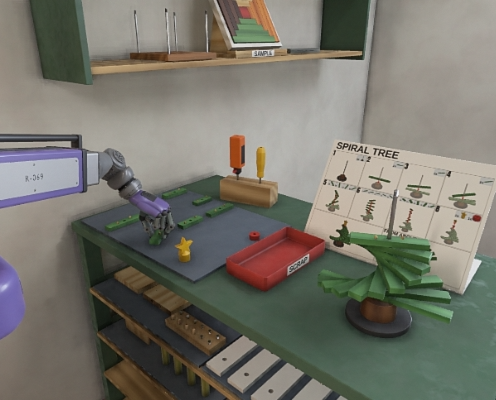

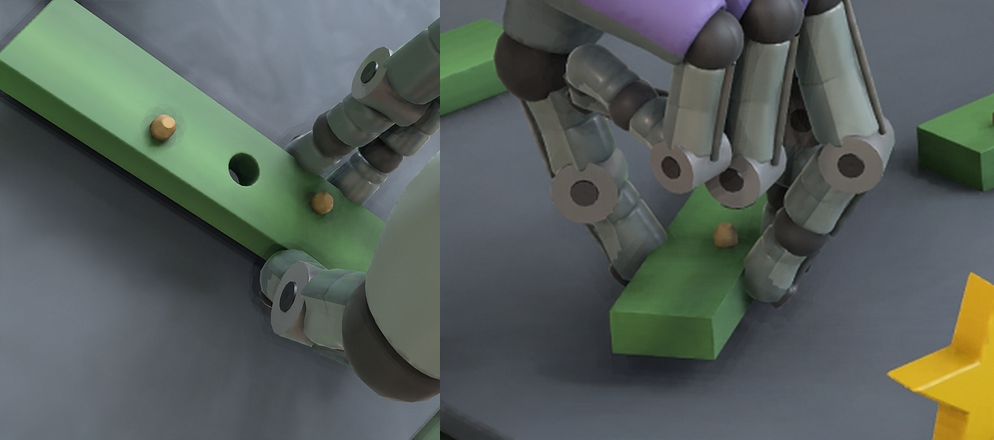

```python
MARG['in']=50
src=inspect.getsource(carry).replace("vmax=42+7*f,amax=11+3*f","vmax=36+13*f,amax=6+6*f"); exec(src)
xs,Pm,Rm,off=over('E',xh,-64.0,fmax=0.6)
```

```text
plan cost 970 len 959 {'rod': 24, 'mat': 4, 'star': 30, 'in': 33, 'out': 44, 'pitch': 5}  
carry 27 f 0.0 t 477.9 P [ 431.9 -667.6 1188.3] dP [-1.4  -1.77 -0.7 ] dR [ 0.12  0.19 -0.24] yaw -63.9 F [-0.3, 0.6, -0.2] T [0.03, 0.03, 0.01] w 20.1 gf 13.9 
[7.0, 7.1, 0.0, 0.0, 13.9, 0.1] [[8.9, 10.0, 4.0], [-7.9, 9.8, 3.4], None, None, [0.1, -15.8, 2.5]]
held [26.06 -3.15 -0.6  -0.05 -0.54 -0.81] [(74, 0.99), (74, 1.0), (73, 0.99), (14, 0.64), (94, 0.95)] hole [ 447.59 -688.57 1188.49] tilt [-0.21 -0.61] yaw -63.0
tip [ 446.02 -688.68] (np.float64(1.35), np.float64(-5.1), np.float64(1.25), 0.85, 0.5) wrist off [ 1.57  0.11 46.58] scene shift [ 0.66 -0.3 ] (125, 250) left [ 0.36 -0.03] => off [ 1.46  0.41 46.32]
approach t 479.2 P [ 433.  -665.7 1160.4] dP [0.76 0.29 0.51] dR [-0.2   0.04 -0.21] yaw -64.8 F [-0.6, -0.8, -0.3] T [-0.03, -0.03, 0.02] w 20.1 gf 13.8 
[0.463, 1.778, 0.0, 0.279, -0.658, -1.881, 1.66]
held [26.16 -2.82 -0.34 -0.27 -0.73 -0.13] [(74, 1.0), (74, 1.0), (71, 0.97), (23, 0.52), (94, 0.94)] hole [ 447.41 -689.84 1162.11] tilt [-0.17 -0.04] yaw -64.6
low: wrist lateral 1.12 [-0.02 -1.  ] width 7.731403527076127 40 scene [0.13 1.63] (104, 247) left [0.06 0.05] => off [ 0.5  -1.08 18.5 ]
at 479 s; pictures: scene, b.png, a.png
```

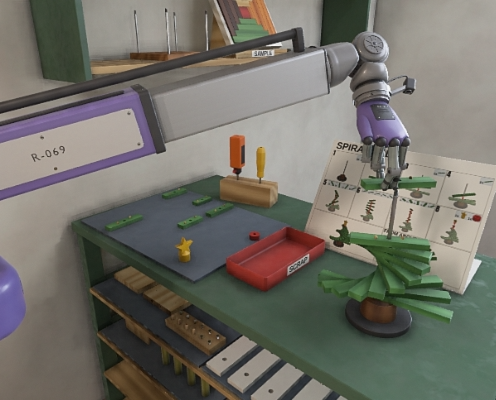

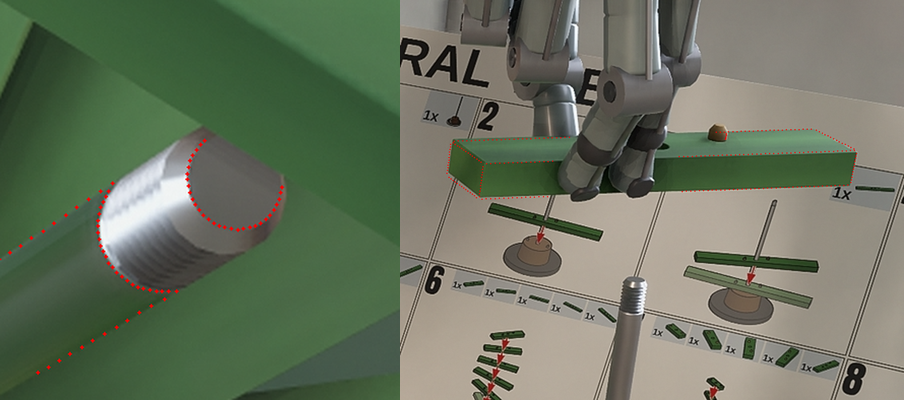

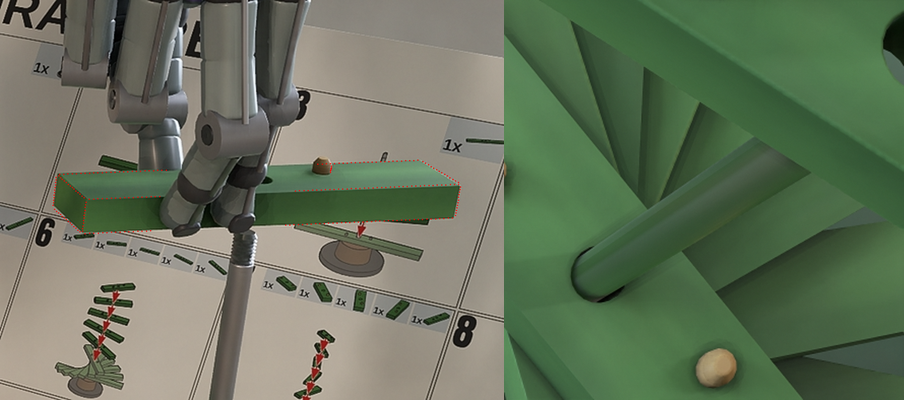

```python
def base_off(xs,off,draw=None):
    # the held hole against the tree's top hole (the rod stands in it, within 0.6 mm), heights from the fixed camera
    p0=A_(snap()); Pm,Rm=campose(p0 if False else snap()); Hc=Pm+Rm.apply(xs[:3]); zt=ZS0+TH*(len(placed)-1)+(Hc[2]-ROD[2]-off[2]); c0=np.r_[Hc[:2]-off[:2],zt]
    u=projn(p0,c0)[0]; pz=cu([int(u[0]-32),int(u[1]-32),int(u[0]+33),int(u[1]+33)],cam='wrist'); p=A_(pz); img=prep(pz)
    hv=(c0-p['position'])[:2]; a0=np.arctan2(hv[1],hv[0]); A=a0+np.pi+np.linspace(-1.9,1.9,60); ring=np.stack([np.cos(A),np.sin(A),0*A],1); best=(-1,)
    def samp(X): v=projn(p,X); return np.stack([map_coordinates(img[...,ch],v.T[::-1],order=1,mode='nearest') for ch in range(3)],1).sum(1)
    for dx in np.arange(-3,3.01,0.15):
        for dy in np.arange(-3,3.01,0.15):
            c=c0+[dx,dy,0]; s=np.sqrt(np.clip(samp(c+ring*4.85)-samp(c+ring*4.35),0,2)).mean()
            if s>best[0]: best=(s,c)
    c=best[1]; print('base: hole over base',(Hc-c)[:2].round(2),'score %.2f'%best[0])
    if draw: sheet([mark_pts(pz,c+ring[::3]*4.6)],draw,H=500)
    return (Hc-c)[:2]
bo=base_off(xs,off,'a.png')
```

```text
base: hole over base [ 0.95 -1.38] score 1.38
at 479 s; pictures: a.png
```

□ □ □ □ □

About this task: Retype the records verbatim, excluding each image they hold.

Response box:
```python
MARG['in']=50
src=inspect.getsource(carry).replace("vmax=42+7*f,amax=11+3*f","vmax=36+13*f,amax=6+6*f"); exec(src)
xs,Pm,Rm,off=over('E',xh,-64.0,fmax=0.6)
```

```text
plan cost 970 len 959 {'rod': 24, 'mat': 4, 'star': 30, 'in': 33, 'out': 44, 'pitch': 5}  
carry 27 f 0.0 t 477.9 P [ 431.9 -667.6 1188.3] dP [-1.4  -1.77 -0.7 ] dR [ 0.12  0.19 -0.24] yaw -63.9 F [-0.3, 0.6, -0.2] T [0.03, 0.03, 0.01] w 20.1 gf 13.9 
[7.0, 7.1, 0.0, 0.0, 13.9, 0.1] [[8.9, 10.0, 4.0], [-7.9, 9.8, 3.4], None, None, [0.1, -15.8, 2.5]]
held [26.06 -3.15 -0.6  -0.05 -0.54 -0.81] [(74, 0.99), (74, 1.0), (73, 0.99), (14, 0.64), (94, 0.95)] hole [ 447.59 -688.57 1188.49] tilt [-0.21 -0.61] yaw -63.0
tip [ 446.02 -688.68] (np.float64(1.35), np.float64(-5.1), np.float64(1.25), 0.85, 0.5) wrist off [ 1.57  0.11 46.58] scene shift [ 0.66 -0.3 ] (125, 250) left [ 0.36 -0.03] => off [ 1.46  0.41 46.32]
approach t 479.2 P [ 433.  -665.7 1160.4] dP [0.76 0.29 0.51] dR [-0.2   0.04 -0.21] yaw -64.8 F [-0.6, -0.8, -0.3] T [-0.03, -0.03, 0.02] w 20.1 gf 13.8 
[0.463, 1.778, 0.0, 0.279, -0.658, -1.881, 1.66]
held [26.16 -2.82 -0.34 -0.27 -0.73 -0.13] [(74, 1.0), (74, 1.0), (71, 0.97), (23, 0.52), (94, 0.94)] hole [ 447.41 -689.84 1162.11] tilt [-0.17 -0.04] yaw -64.6
low: wrist lateral 1.12 [-0.02 -1.  ] width 7.731403527076127 40 scene [0.13 1.63] (104, 247) left [0.06 0.05] => off [ 0.5  -1.08 18.5 ]
at 479 s; pictures: scene, b.png, a.png
```




```python
def base_off(xs,off,draw=None):
    # the held hole against the tree's top hole (the rod stands in it, within 0.6 mm), heights from the fixed camera
    p0=A_(snap()); Pm,Rm=campose(p0 if False else snap()); Hc=Pm+Rm.apply(xs[:3]); zt=ZS0+TH*(len(placed)-1)+(Hc[2]-ROD[2]-off[2]); c0=np.r_[Hc[:2]-off[:2],zt]
    u=projn(p0,c0)[0]; pz=cu([int(u[0]-32),int(u[1]-32),int(u[0]+33),int(u[1]+33)],cam='wrist'); p=A_(pz); img=prep(pz)
    hv=(c0-p['position'])[:2]; a0=np.arctan2(hv[1],hv[0]); A=a0+np.pi+np.linspace(-1.9,1.9,60); ring=np.stack([np.cos(A),np.sin(A),0*A],1); best=(-1,)
    def samp(X): v=projn(p,X); return np.stack([map_coordinates(img[...,ch],v.T[::-1],order=1,mode='nearest') for ch in range(3)],1).sum(1)
    for dx in np.arange(-3,3.01,0.15):
        for dy in np.arange(-3,3.01,0.15):
            c=c0+[dx,dy,0]; s=np.sqrt(np.clip(samp(c+ring*4.85)-samp(c+ring*4.35),0,2)).mean()
            if s>best[0]: best=(s,c)
    c=best[1]; print('base: hole over base',(Hc-c)[:2].round(2),'score %.2f'%best[0])
    if draw: sheet([mark_pts(pz,c+ring[::3]*4.6)],draw,H=500)
    return (Hc-c)[:2]
bo=base_off(xs,off,'a.png')
```

```text
base: hole over base [ 0.95 -1.38] score 1.38
at 479 s; pictures: a.png
```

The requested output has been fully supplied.